Rationale: The normal gene and mRNA lengths paired with a truncated protein sequence align well with the scenario where a premature stop codon is introduced, halting translation prematurely and resulting in a shorter protein product. This would lead to the observed low amino acid count and a nonfunctional ADA enzyme.
Further experiments, such as sequencing Lucy's gene and mRNA, could be conducted to confirm the presence of such a stop codon mutation.
I hope this detailed analysis helps you understand the reasoning behind identifying the premature stop codon as a likely cause of Lucy's ADA enzyme malfunction.
- The gene length for both the normal range and Lucy is 1,500 base pairs, indicating there's no difference in the gene length.
- The mRNA length for both the normal range and Lucy is 1,500 nucleic acids, indicating the transcription process (from DNA to mRNA) is likely normal.
- The crucial difference is in the amino acid sequence: the normal range shows 500 amino acids, while Lucy's sequence shows only 283 amino acids, which is significantly shorter and categorized as low.
### Hypotheses for the Mutation
1. Active Site Mutation:
- An active site mutation typically affects the function of the enzyme without changing its length significantly. It alters the specific part of the enzyme where the substrate binds, resulting in a nonfunctional enzyme.
- However, Lucy's amino acid sequence is significantly shorter (283 vs. 500), suggesting that the entire protein length is affected, not just a change in its activity site.
2. Stop Codon Mutation:
- A stop codon mutation can introduce a premature stop codon in the mRNA sequence. This would result in the truncated translation of mRNA, producing a shorter and likely nonfunctional protein.
- Given that Lucy's protein is 283 amino acids instead of the normal 500, it seems highly plausible that a premature stop codon is causing early termination of translation, leading to a shorter protein sequence.
3. tRNA Error:
- Errors in tRNA can cause issues with protein synthesis, such as misincorporation of amino acids, but these errors are generally less likely to result in a consistently truncated protein length directly.

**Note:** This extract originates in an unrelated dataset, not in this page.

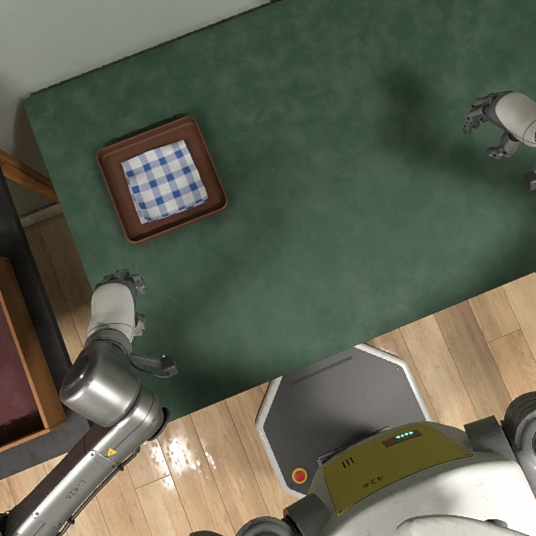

- tRNA errors are more likely to cause point mutations or misfolding rather than truncating the entire protein sequence.
### Conclusion and Hypothesis
Based on the data provided:
- The gene and mRNA lengths are normal, so the initial steps of gene expression (transcription) are likely unaffected.
- The significant reduction in amino acids from 500 to 283 strongly indicates a truncation during translation.

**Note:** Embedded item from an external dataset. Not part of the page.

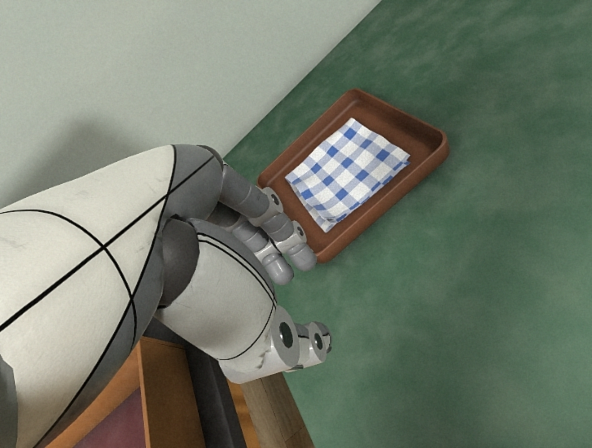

Hypothesis: The cause of Lucy's shorter amino acid sequence and potentially nonfunctional ADA enzyme is likely due to a Stop Codon Mutation. This mutation introduces a premature stop codon in the mRNA, causing early termination of the protein synthesis.

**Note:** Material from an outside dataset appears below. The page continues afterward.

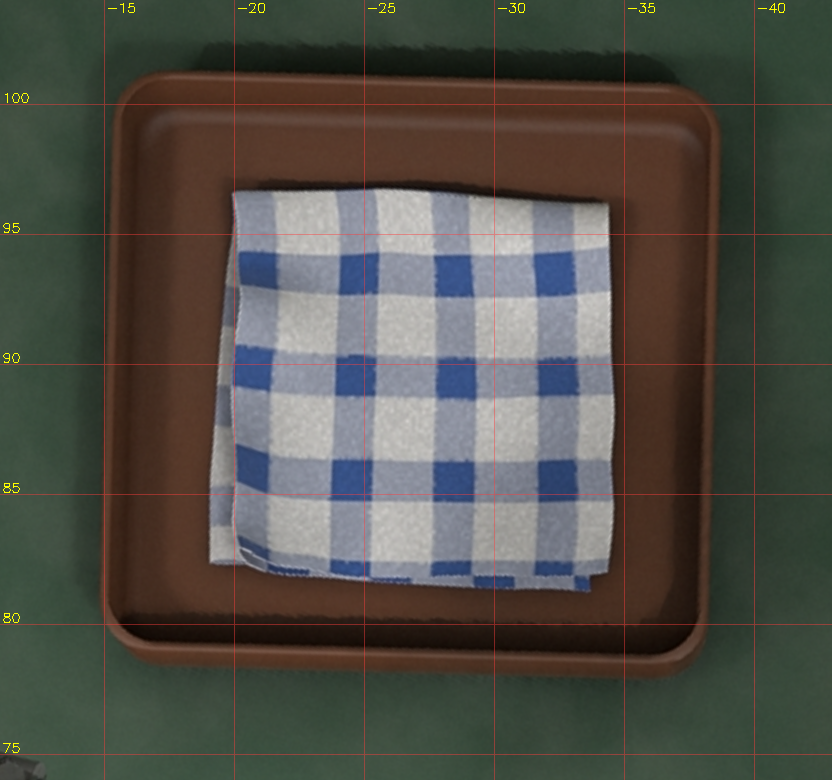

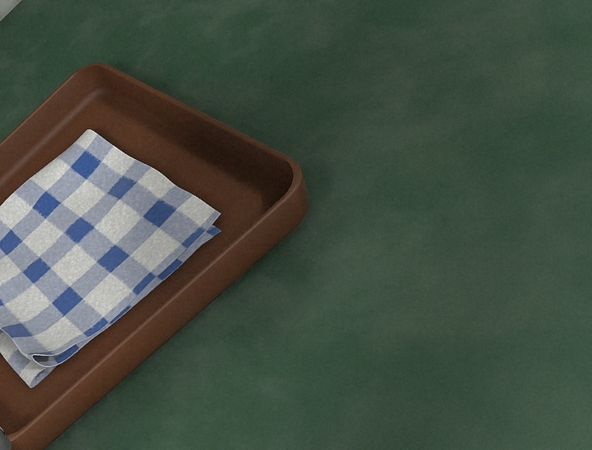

Rationale: The normal gene and mRNA lengths paired with a truncated protein sequence align well with the scenario where a premature stop codon is introduced, halting translation prematurely and resulting in a shorter protein product. This would lead to the observed low amino acid count and a nonfunctional ADA enzyme.
Further experiments, such as sequencing Lucy's gene and mRNA, could be conducted to confirm the presence of such a stop codon mutation.
I hope this detailed analysis helps you understand the reasoning behind identifying the premature stop codon as a likely cause of Lucy's ADA enzyme malfunction.